Ein erklärtes Ziel der Leitlinie ist es, Diagnose und Behandlung der Tonsillitis zu vereinheitlichen. „Die akute Tonsillitis wird zu 70 bis 95 Prozent der Fälle durch Viren ausgelöst“, so Windfuhr. „Antibiotika sind dann wirkungslos, sie können nur bei Entzündungen durch Bakterien helfen.“ Wann dies der Fall ist, kann der Arzt allein durch einen Blick in den Rachen nicht immer sicher entscheiden, die Leitlinie stellt zwei altersabhängige Punktesysteme vor. Diese bewerten neben der Schwellung der Mandeln auch Fieber, Husten und Lymphknotenschwellung mit Punkten. Erst ab einem bestimmten Punktewert wird ein Antibiotikum empfohlen.
Nicht jede schwere Mandelentzündung macht eine Operation nötig. Die Entscheidungsgrundlage ist die Zahl von Halsschmerz-Episoden in den vergangenen zwölf Monaten. Bei weniger als drei Episoden rät die Leitlinie von einer Operation ab. Bei drei bis fünf Episoden kann die Tonsillektomie durchgeführt werden, bei sechs oder mehr Episoden ist sie „eine therapeutische Option“. „Bei mehrfach wiederkehrenden Mandelentzündungen hat sich die Mandelentfernung bewährt“, sagt Windfuhr. Sie sei aber keine Notoperation. „Nur in besonders schweren Fällen sollte die Operation zügig erfolgen.“
Man müsse sich aber immer auch nach dem individuellen Patienten richten, sagt Zenk. „Wenn er zum Beispiel binnen zwei Monaten drei bis vier Mal Antibiotika benötigt hat, dann macht es Sinn, mit ihm zu sprechen“ – und gemeinsam mit ihm Nutzen und Risiko eines Eingriffs abzuwägen. Bei mehr als sechs eitrigen Mandelentzündungen pro Jahr sollten die Mandeln raus. Schließlich bedeute jede eitrige Mandelentzündung eine Belastung für den Körper. Eine unbehandelte Tonsillitis könne gefährlich werden und zu Komplikationen oder zu Schäden an Nieren und Herz führen.

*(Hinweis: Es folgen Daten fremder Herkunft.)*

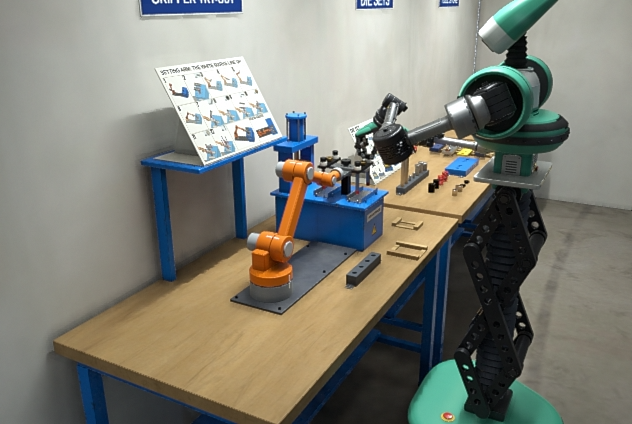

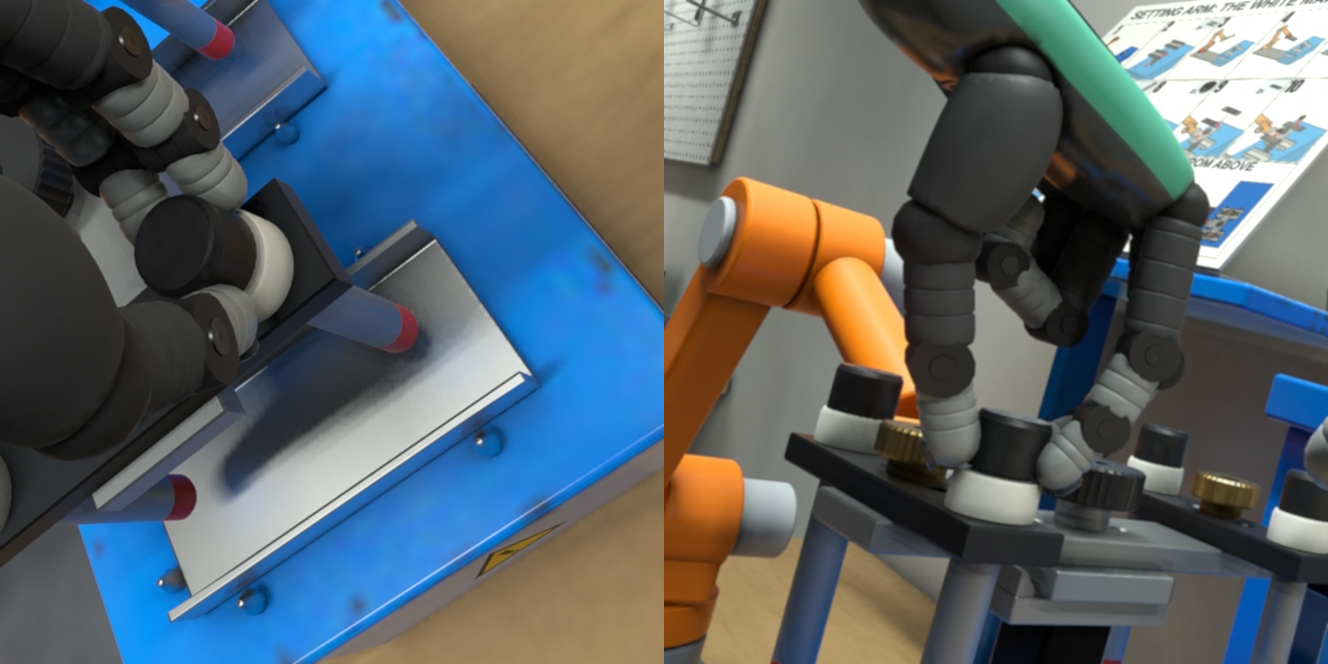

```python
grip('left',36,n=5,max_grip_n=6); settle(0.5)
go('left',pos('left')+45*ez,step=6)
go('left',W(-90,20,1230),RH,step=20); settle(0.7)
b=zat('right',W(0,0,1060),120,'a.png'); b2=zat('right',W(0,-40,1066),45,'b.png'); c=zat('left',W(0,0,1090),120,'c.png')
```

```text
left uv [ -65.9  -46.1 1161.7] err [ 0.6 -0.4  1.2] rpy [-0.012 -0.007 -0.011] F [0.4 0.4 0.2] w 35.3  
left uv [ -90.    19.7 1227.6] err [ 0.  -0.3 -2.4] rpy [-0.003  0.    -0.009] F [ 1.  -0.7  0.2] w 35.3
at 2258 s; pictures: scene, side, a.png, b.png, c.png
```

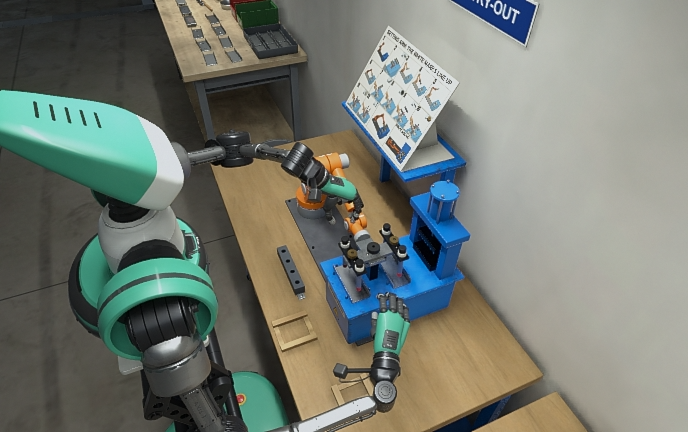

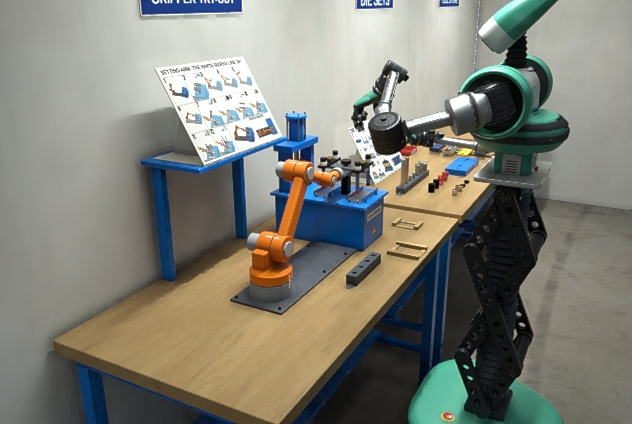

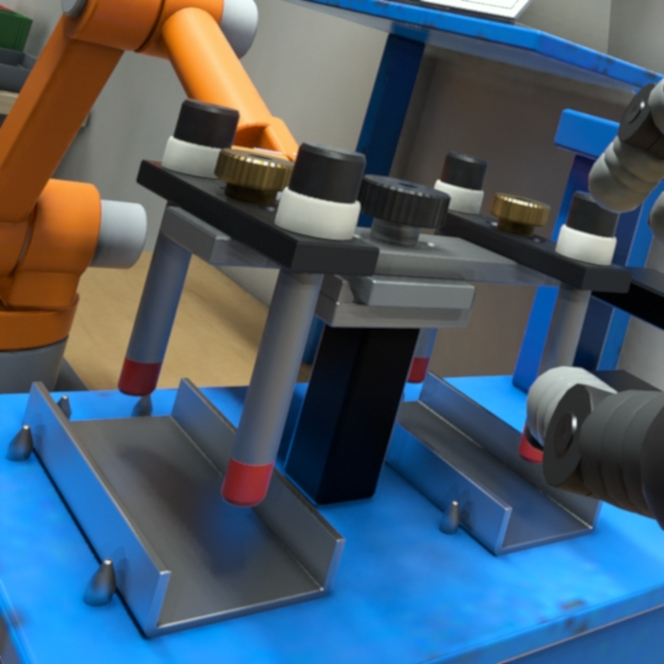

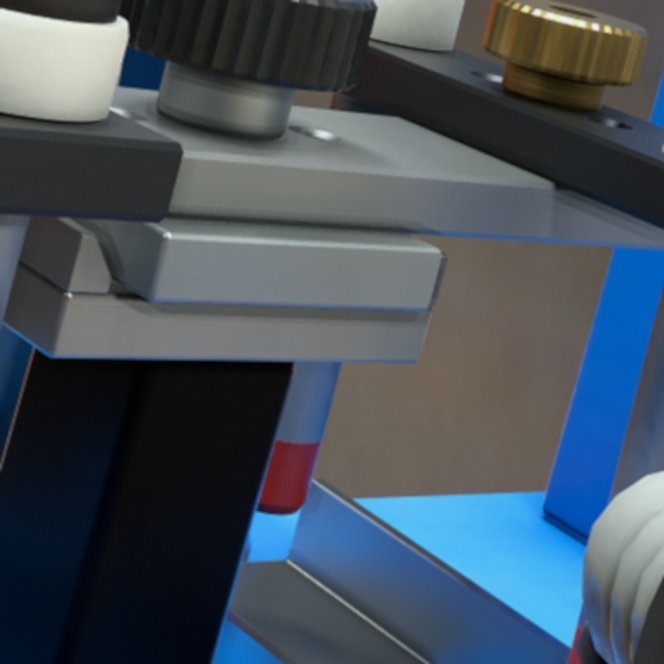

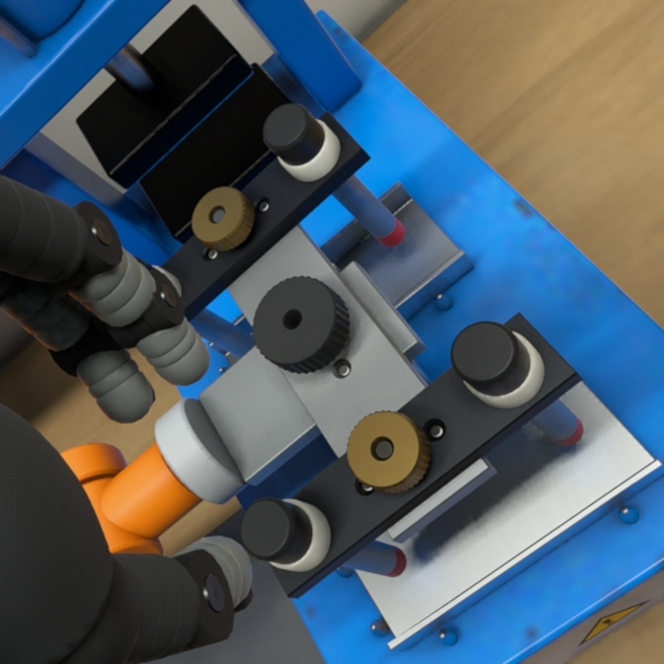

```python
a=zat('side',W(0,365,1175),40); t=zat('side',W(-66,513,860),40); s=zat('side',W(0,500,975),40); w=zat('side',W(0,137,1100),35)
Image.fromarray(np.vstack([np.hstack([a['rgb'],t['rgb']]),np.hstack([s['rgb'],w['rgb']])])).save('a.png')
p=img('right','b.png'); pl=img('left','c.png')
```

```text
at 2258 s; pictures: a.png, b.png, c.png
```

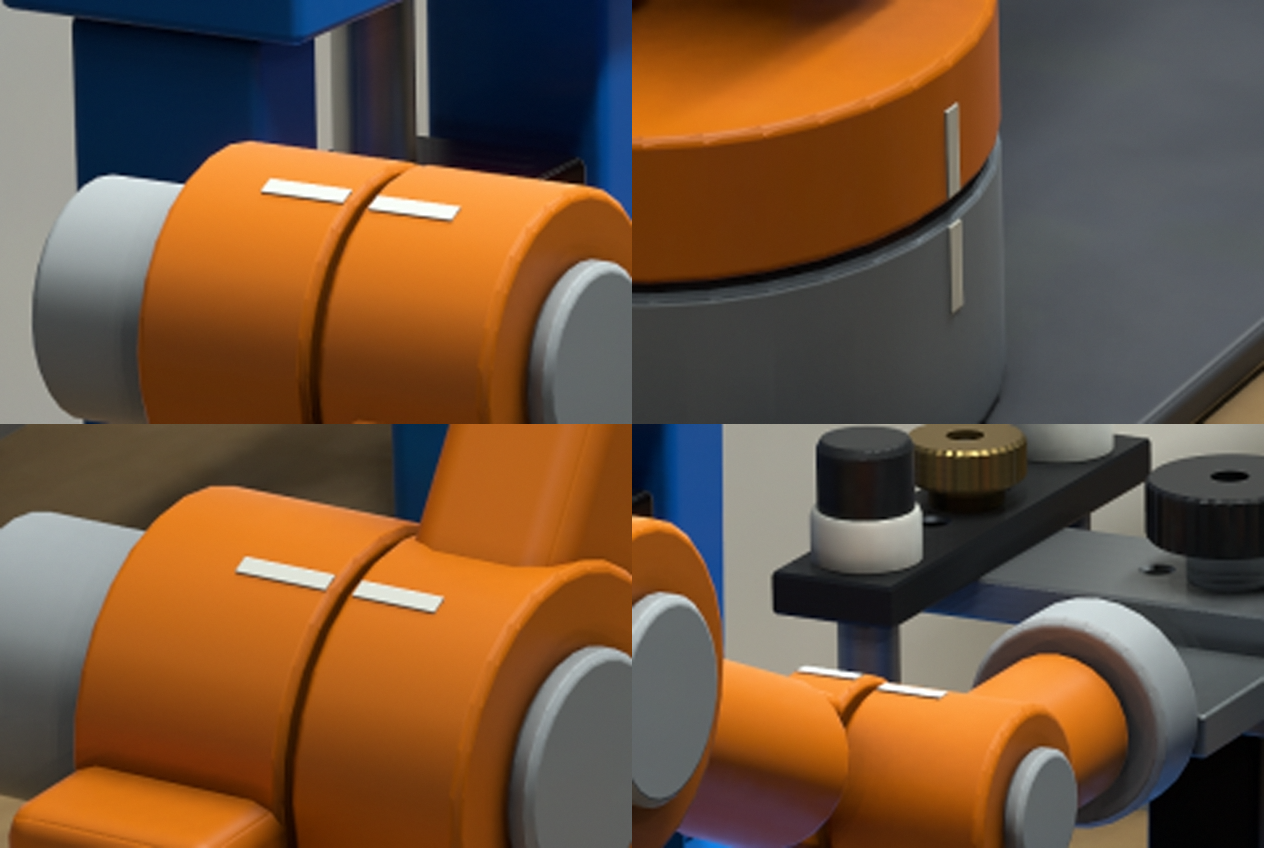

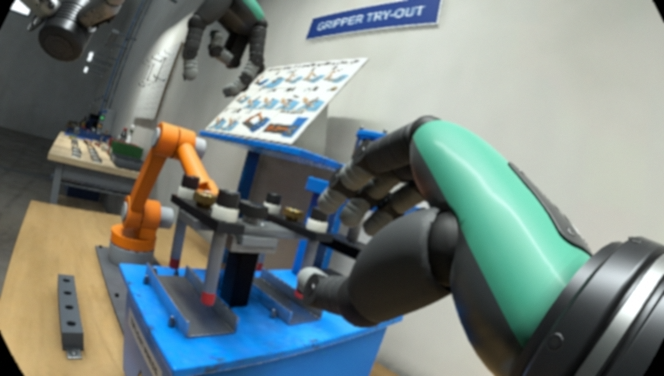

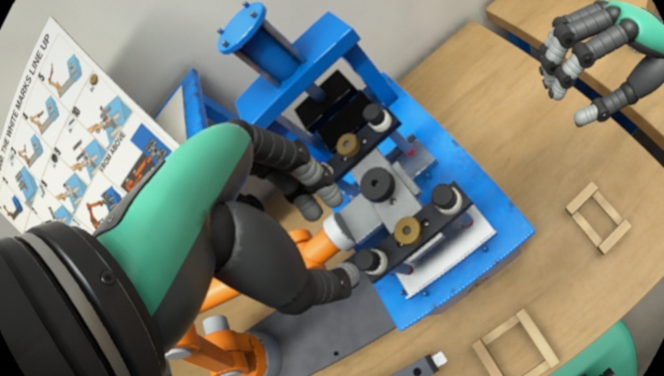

Und dann ist da noch die Mandel-verkleinerung. Sind die Mandeln, wie es besonders bei Kindern zwischen drei und fünf Jahren vorkommt, stark vergrößert, müssen bei einer eventuellen Operation nicht die ganzen Mandeln entfernt werden. Eine Teilentfernung, Tonsillotomie genannt, ist eine Option, die auch in der Leitlinie empfohlen wird. Sie hat sich laut Windfuhr in schwedischen Studien bei Kindern und jungen Erwachsenen bewährt. „Die Tonsillotomie ist für die Patienten sehr viel weniger belastend. Anfängliche Bedenken, dass in den Mandelresten Entzündungskomplikationen programmiert sind, haben sich nicht bestätigt“, erklärt er.